Allow me to clarify my position once more. I believe that alignment is descriptive, not predictive. It explains how a person thinks and why he does what he does presently, and perhaps illustrates certain tendencies; it does not show what he must or will necessarily do in the future. This is particularly so given that the mechanics for alignment change exist in RAW. A predictive system must necessarily fail when the system itself acknowledges that its key predictive variable is subject to change. As such, I do not treat alignment as a predictive signature that indicates likely future conduct, but as a label that explains past and present conduct in a simple two-letter fashion. Gotcha.

What you're proposing then might be better framed as a way of thinking about the accumulation of actions, rather than a substitute for thinking about actions.

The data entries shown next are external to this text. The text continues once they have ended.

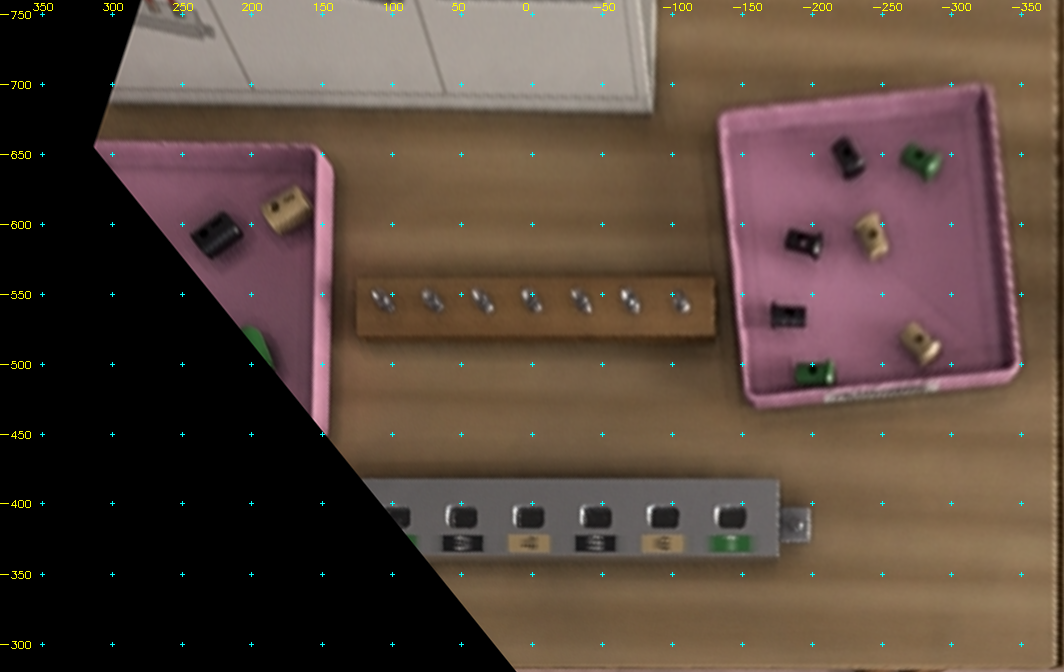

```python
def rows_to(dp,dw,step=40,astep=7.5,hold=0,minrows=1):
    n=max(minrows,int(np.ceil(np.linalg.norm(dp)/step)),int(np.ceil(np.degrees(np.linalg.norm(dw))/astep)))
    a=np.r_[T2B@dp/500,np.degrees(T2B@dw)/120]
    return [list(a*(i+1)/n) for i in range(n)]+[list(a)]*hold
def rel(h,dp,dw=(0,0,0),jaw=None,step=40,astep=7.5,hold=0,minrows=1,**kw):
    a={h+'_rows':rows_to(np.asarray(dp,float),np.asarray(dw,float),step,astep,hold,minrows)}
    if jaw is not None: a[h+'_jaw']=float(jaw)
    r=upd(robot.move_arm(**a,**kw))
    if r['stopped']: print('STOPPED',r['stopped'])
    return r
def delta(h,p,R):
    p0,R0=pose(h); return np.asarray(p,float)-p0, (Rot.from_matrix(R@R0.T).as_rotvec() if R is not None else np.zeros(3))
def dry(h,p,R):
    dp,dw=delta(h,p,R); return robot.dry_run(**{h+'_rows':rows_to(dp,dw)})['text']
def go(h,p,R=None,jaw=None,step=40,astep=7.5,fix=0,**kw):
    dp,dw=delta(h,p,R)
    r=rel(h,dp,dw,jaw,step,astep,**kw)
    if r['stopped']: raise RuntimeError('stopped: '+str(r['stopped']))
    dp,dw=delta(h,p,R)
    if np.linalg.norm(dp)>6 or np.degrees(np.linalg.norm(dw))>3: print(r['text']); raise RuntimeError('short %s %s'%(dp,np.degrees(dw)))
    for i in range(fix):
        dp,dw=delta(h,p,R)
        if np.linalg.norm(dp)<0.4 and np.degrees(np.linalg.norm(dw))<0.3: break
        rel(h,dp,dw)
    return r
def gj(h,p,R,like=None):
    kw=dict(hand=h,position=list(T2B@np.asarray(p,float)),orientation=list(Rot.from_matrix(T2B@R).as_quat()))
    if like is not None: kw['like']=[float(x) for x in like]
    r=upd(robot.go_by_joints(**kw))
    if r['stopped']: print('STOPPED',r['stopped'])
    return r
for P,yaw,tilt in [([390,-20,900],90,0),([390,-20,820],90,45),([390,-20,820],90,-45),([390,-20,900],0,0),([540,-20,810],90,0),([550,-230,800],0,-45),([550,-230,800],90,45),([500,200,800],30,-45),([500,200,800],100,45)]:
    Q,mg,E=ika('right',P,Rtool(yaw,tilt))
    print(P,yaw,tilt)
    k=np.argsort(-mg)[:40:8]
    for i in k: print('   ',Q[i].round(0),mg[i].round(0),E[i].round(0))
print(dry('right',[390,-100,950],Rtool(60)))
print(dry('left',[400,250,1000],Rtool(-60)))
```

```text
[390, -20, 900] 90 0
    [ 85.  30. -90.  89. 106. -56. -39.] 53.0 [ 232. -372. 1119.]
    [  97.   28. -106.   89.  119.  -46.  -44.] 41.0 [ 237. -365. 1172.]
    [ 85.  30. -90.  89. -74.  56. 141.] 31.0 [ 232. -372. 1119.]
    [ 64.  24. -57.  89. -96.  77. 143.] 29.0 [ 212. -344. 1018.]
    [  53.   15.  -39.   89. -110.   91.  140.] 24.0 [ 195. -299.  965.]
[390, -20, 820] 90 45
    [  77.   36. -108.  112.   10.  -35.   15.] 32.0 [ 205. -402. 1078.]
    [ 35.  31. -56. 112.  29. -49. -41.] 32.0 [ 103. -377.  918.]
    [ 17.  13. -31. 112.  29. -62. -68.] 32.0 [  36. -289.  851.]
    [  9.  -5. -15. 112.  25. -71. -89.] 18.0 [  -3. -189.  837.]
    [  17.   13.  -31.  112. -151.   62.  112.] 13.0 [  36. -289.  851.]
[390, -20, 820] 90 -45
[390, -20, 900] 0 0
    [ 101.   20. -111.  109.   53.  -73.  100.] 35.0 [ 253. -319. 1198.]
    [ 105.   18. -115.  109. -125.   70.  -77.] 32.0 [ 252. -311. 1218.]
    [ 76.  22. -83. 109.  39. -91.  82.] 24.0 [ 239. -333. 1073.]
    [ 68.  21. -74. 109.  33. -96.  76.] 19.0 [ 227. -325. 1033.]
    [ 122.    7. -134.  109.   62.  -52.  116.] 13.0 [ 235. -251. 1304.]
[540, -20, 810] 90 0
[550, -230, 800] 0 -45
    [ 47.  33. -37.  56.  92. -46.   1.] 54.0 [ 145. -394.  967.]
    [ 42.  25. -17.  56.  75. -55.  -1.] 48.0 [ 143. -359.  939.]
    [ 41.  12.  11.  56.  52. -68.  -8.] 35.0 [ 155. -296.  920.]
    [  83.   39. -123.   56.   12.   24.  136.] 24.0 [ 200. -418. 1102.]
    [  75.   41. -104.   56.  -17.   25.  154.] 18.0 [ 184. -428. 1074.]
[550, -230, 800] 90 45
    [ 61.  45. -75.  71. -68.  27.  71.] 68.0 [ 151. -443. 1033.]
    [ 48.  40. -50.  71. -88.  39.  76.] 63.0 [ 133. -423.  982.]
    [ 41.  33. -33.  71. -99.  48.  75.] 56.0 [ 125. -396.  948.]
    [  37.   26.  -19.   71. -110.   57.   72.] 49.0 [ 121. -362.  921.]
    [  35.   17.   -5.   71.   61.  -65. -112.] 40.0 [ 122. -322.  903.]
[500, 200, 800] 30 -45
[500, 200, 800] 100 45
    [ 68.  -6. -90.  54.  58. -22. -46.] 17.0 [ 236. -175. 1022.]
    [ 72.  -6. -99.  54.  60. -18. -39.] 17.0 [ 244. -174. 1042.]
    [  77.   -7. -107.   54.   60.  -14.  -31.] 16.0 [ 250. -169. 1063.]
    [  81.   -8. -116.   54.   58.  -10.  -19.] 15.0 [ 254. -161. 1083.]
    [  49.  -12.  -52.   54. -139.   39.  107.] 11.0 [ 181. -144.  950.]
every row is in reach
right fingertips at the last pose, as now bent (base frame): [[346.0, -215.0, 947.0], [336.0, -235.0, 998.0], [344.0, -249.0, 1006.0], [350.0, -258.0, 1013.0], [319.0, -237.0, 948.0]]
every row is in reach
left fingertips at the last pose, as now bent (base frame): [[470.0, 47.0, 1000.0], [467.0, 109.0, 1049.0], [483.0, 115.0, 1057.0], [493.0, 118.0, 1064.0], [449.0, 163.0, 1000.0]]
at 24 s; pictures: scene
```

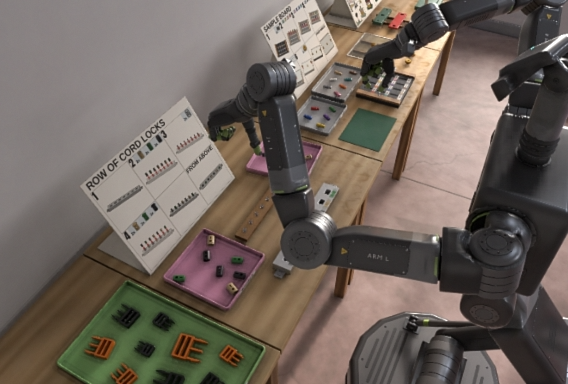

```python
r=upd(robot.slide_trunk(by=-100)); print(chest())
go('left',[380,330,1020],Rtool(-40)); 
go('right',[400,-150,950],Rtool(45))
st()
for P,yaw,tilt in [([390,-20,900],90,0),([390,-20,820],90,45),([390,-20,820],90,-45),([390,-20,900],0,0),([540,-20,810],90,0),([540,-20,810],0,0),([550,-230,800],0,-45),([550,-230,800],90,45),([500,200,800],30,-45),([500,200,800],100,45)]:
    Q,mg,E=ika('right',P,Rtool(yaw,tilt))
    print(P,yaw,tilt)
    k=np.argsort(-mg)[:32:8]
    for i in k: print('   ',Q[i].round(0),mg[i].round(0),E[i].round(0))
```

In other words, saying things like:
actions, on their own, shouldn't shift your alignment. Or, more accurately: It's not the action that changes your alignment ... seems somewhat misleading, since you are literally speaking of nothing except the accumulation of actions, seen through the lens of being the type of person who would have done those actions at the time when you did them. Which is a tautology, but perhaps also a useful framing mechanism.

- - -

As an aside, and just for correctness, I'd like to mention that I'm not looking at alignment as exclusively predictive. My whole stance is that it's an accumulation of actions rather than your present intent, so yeah. That ought to be obvious.

But I do think Alignment is also partially predictive, in at least some specific circumstances. For example, a Paladin's alignment is a promise. It's not merely the accumulation of actions, it's also a path from which the Paladin must never deviate, or risk grave consequences.

That situation also arises in one of the uses of the Atonement spell: if the PC can get someone to pay the XP cost, then the player can declare an intention to be a different alignment, and the universe listens to that declaration, and believes the player's promise -- until and unless the character violates that promise significantly enough to merit a change.


It's also a broken system for which I have little appreciation, but we have to set such things aside when debating its merits. It's a blunt tool, but it can be used for some things.

Knowing how it works -- and where it fails -- is important if we are to improve upon it.

OldTrees1
2015-10-22, 05:01 PM
Demons, devils, and angels are now Neutral.

Depends on how you are running Outsiders and what the necessary conditions for Moral Agency are.

The only necessary condition I listed in that post was " able to conceptualize good and evil" which Outsiders definitely can do. So far Outsiders can have alignment.

Another commonly listed necessary condition for Moral Agency is Free Will(in as much as humans have Free Will). In as far as humans have Free Will, the Monster Manuel Outsiders are not necessarily exempt (although some DMs might decide to have Deterministic Outsiders).

So Devils under some DMs probably ought not have an alignment, while Devils under other DMs probably ought to have an alignment.

Telonius
2015-10-22, 07:54 PM
Human-centric moral systems aren't particularly well-suited to creatures that are literally made of Good and Evil, like Angels, Devils, and the like. You'd have to kind of cobble it onto the system as a special case. Even then you have fallen angels like Asmodeus and the Erinyes, and "risen demons" like Eludecia, so choice does have something to do with it.